Я вспомнил свои два года на улицах города, без денег и жилья, и улыбнулся в темноте. Тогда я частенько воровал еду, чтобы не умереть от голода, потом научился отбирать, иногда использовал дар, но выходило слабо и непредсказуемо. Перебивался случайными заработками и тяжелой работой разнорабочего. Правда, работать получалось плохо, слишком хреново я себя тогда чувствовал, хоть и не знал причин. Терял сознание, валялся на обочине, как мусор, вызывая брезгливые взгляды благопристойных горожан.
Интересное было время.
Но синевласке я о нем не рассказывал.
— У меня нежная и трепетная душа, а ты приземленная личность, — улыбаясь, я подул ей в затылок.
— Кай, ты дознаватель! Как с нежной и трепетной душой можно быть дознавателем?
— Очень сложно, — я повздыхал, — я страдаю, синевласка.
— Вот врун! — буркнула она. — Еще и тяжелый, к тому же. Слезь с меня, а?
— Не-а.
— Ну и ладно, — в ее голосе скользнуло удовольствие — чуть заметное, тонкое. А в эмоциях полыхнуло уже ярко. Маленькой синевласке очень нравилось лежать придавленной мною к кровати, хоть она и пыталась это скрыть. Я чмокнул ее в шею.
— И не дыши там, мне щекотно! — возмутилась она.

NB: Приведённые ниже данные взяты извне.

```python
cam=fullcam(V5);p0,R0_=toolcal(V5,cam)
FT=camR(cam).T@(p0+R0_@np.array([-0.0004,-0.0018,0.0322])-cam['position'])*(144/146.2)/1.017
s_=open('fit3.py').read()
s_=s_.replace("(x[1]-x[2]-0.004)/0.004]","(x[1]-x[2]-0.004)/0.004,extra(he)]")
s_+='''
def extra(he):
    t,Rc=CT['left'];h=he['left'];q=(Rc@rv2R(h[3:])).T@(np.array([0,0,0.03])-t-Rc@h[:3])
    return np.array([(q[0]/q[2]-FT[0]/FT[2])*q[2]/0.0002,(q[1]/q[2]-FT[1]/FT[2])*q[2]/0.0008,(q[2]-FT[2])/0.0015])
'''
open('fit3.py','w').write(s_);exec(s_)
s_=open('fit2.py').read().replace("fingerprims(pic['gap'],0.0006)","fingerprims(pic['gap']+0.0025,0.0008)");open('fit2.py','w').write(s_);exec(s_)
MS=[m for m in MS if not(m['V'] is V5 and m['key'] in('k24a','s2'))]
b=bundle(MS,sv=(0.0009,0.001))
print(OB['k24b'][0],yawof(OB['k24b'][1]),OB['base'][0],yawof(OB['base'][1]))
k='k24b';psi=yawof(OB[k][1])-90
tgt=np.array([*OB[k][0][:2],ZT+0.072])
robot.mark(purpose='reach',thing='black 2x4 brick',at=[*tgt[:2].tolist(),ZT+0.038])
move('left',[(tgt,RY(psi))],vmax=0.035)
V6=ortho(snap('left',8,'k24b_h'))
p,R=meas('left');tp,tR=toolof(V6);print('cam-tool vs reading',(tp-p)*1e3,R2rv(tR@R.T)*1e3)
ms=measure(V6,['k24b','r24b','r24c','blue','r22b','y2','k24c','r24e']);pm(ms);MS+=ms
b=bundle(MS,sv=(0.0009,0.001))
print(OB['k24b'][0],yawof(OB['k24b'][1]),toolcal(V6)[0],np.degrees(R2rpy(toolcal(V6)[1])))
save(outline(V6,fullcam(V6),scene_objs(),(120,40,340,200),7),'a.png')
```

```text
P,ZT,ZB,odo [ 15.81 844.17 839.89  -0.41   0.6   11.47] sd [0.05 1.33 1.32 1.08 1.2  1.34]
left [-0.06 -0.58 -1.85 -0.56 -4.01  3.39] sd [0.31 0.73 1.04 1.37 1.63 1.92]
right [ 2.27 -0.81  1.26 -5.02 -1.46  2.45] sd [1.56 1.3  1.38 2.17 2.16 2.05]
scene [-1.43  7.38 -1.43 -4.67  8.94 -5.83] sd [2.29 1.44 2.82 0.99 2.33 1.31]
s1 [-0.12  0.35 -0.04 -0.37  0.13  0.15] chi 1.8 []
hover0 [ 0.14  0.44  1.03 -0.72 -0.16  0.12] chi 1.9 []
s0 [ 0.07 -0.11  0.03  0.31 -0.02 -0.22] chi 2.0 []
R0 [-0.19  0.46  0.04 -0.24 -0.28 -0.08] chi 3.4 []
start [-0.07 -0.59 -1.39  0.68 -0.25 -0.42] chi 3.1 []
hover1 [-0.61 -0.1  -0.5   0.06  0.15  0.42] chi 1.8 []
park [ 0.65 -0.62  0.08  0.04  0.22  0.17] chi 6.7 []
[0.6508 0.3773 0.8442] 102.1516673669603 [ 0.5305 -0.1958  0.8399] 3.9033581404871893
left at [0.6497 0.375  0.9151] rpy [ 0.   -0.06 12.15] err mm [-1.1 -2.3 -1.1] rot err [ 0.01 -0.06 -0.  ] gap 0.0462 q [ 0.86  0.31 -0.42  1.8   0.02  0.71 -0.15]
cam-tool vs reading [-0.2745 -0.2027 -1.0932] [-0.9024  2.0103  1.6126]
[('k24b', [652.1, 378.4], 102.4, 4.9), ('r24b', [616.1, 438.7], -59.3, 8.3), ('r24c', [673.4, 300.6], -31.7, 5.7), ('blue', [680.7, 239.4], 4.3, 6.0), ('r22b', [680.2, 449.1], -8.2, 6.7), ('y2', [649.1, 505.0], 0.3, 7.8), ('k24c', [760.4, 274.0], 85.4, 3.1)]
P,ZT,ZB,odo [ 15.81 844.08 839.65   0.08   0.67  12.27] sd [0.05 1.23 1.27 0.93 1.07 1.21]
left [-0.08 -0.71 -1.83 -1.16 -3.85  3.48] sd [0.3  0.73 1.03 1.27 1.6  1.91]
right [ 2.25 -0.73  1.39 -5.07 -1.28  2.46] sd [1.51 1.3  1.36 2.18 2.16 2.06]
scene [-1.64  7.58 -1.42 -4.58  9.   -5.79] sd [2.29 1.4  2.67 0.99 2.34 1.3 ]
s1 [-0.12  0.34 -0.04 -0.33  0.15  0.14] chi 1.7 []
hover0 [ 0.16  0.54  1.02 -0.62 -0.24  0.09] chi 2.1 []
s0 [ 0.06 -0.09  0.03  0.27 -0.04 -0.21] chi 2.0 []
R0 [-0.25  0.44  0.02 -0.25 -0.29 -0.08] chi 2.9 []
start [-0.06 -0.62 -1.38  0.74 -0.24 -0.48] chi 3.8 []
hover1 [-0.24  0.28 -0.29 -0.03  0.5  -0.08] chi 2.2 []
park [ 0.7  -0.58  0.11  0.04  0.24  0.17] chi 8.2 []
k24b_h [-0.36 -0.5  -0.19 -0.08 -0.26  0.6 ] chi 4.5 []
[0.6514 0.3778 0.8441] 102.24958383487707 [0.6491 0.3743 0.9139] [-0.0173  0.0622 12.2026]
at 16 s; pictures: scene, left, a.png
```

— Девочка, я не могу не дышать, — просветил ее. — Нет, я, конечно, во всех вопросах сверхчеловек, но воздух мне все еще нужен.
— Фи, это в каких это вопросах ты сверхчеловек?
— Ты еще спрашиваешь? Например, в вопросе твоего удовлетворения.
— Ой, да ладно… — она хмыкнула, и веселье засияло в комнате радугой. — И чем докажешь?
— Это мне сейчас кажется, или одна маленькая непослушная девочка изволит сомневаться?
— Не кажется. — Радуга налилась цветом и бриллиантовыми искрами. — А девочка изволит попросить вас, господин дознаватель, не слюнявить ей ухо. А-а-а, поняла. Это тоже кажется тебе эротичным? Ядреный перец, где ты этого нахватался?
— Ядреный перец? Хм… Это что-то новенькое в твоем лексиконе, — пробормотал я, слегка опешив, но от ее мочки отстал. Лили захихикала. — И кстати, на ухе множество нервных окончаний, обычно девушкам нравится!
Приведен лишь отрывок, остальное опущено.